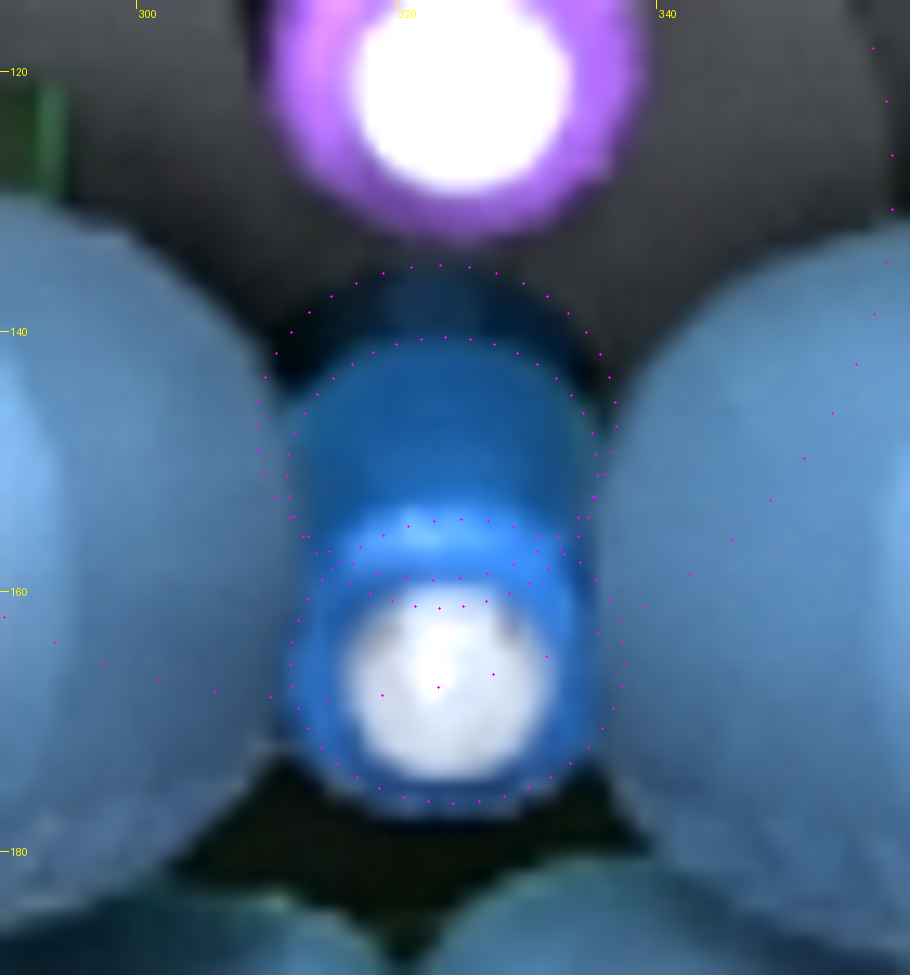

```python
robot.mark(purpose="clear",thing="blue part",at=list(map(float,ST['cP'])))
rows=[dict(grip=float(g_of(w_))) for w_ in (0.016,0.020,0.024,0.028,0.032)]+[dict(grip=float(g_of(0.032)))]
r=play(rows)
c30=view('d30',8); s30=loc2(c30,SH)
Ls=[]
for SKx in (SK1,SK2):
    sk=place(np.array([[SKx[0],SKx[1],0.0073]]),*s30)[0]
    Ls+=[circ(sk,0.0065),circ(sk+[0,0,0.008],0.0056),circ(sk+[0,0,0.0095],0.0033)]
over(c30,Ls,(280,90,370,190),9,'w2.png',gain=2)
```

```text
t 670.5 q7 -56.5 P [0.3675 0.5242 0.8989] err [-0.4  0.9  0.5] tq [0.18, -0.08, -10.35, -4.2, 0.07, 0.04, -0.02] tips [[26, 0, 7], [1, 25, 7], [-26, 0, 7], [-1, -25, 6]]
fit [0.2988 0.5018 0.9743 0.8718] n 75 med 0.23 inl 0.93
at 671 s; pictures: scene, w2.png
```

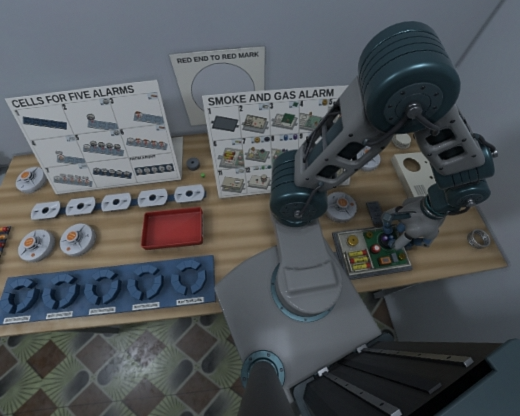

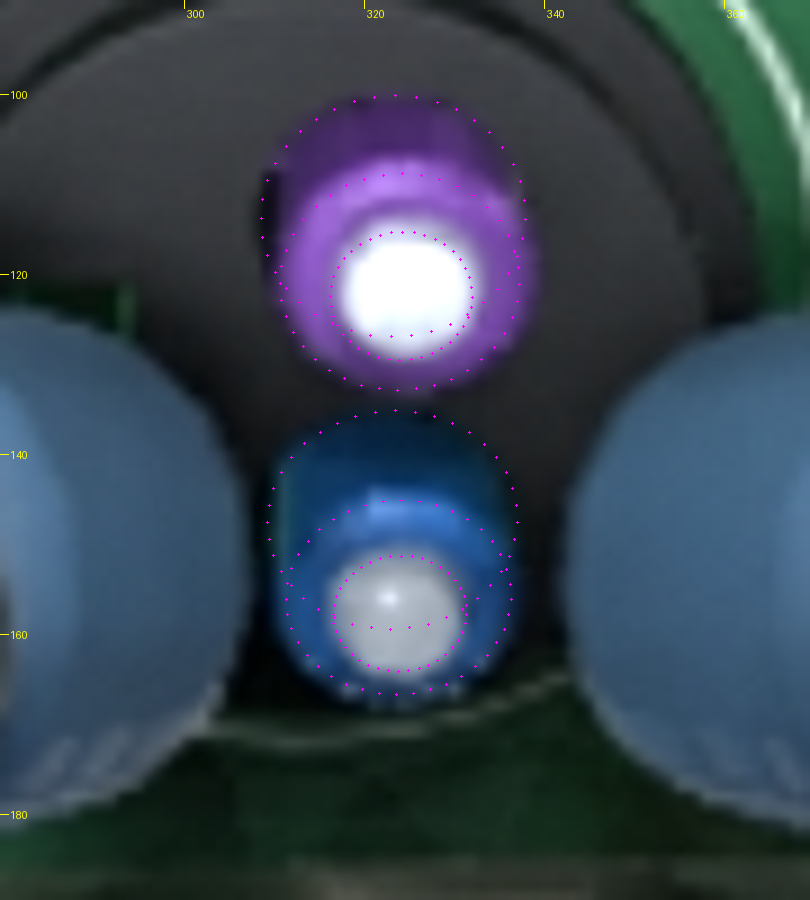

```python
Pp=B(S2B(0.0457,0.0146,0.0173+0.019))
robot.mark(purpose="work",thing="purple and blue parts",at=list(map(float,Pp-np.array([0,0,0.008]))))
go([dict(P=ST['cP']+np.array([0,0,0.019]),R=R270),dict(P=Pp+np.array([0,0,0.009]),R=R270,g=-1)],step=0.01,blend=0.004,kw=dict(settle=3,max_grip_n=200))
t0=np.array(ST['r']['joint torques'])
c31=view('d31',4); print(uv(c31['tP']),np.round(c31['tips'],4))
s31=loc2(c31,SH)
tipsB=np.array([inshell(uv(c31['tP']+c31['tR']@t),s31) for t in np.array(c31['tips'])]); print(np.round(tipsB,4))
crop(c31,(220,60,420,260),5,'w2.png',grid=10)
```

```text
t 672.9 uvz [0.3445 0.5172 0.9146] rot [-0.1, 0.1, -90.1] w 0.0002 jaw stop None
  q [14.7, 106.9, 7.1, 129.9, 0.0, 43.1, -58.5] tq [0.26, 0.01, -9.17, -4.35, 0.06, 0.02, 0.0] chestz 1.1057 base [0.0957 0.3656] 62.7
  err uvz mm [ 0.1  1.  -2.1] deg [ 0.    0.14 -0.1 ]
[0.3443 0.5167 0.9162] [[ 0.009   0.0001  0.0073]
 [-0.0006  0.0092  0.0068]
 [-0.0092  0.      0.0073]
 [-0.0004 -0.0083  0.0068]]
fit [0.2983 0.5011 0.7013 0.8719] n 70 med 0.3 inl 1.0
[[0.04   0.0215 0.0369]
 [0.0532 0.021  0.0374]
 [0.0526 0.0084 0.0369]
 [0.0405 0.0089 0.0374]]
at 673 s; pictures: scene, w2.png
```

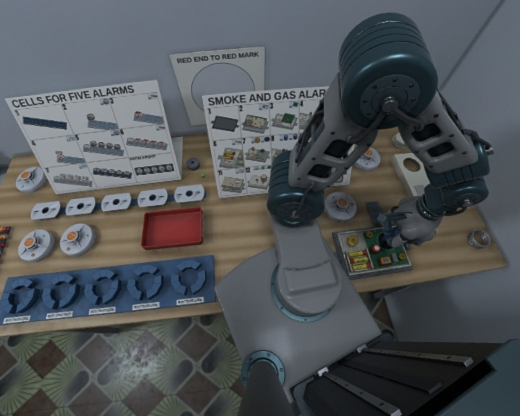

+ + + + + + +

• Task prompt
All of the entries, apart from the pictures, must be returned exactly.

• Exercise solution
```python
robot.mark(purpose="clear",thing="blue part",at=list(map(float,ST['cP'])))
rows=[dict(grip=float(g_of(w_))) for w_ in (0.016,0.020,0.024,0.028,0.032)]+[dict(grip=float(g_of(0.032)))]
r=play(rows)
c30=view('d30',8); s30=loc2(c30,SH)
Ls=[]
for SKx in (SK1,SK2):
    sk=place(np.array([[SKx[0],SKx[1],0.0073]]),*s30)[0]
    Ls+=[circ(sk,0.0065),circ(sk+[0,0,0.008],0.0056),circ(sk+[0,0,0.0095],0.0033)]
over(c30,Ls,(280,90,370,190),9,'w2.png',gain=2)
```

```text
t 670.5 q7 -56.5 P [0.3675 0.5242 0.8989] err [-0.4  0.9  0.5] tq [0.18, -0.08, -10.35, -4.2, 0.07, 0.04, -0.02] tips [[26, 0, 7], [1, 25, 7], [-26, 0, 7], [-1, -25, 6]]
fit [0.2988 0.5018 0.9743 0.8718] n 75 med 0.23 inl 0.93
at 671 s; pictures: scene, w2.png
```



```python
Pp=B(S2B(0.0457,0.0146,0.0173+0.019))
robot.mark(purpose="work",thing="purple and blue parts",at=list(map(float,Pp-np.array([0,0,0.008]))))
go([dict(P=ST['cP']+np.array([0,0,0.019]),R=R270),dict(P=Pp+np.array([0,0,0.009]),R=R270,g=-1)],step=0.01,blend=0.004,kw=dict(settle=3,max_grip_n=200))
t0=np.array(ST['r']['joint torques'])
c31=view('d31',4); print(uv(c31['tP']),np.round(c31['tips'],4))
s31=loc2(c31,SH)
tipsB=np.array([inshell(uv(c31['tP']+c31['tR']@t),s31) for t in np.array(c31['tips'])]); print(np.round(tipsB,4))
crop(c31,(220,60,420,260),5,'w2.png',grid=10)
```

```text
t 672.9 uvz [0.3445 0.5172 0.9146] rot [-0.1, 0.1, -90.1] w 0.0002 jaw stop None
  q [14.7, 106.9, 7.1, 129.9, 0.0, 43.1, -58.5] tq [0.26, 0.01, -9.17, -4.35, 0.06, 0.02, 0.0] chestz 1.1057 base [0.0957 0.3656] 62.7
  err uvz mm [ 0.1  1.  -2.1] deg [ 0.    0.14 -0.1 ]
[0.3443 0.5167 0.9162] [[ 0.009   0.0001  0.0073]
 [-0.0006  0.0092  0.0068]
 [-0.0092  0.      0.0073]
 [-0.0004 -0.0083  0.0068]]
fit [0.2983 0.5011 0.7013 0.8719] n 70 med 0.3 inl 1.0
[[0.04   0.0215 0.0369]
 [0.0532 0.021  0.0374]
 [0.0526 0.0084 0.0369]
 [0.0405 0.0089 0.0374]]
at 673 s; pictures: scene, w2.png
```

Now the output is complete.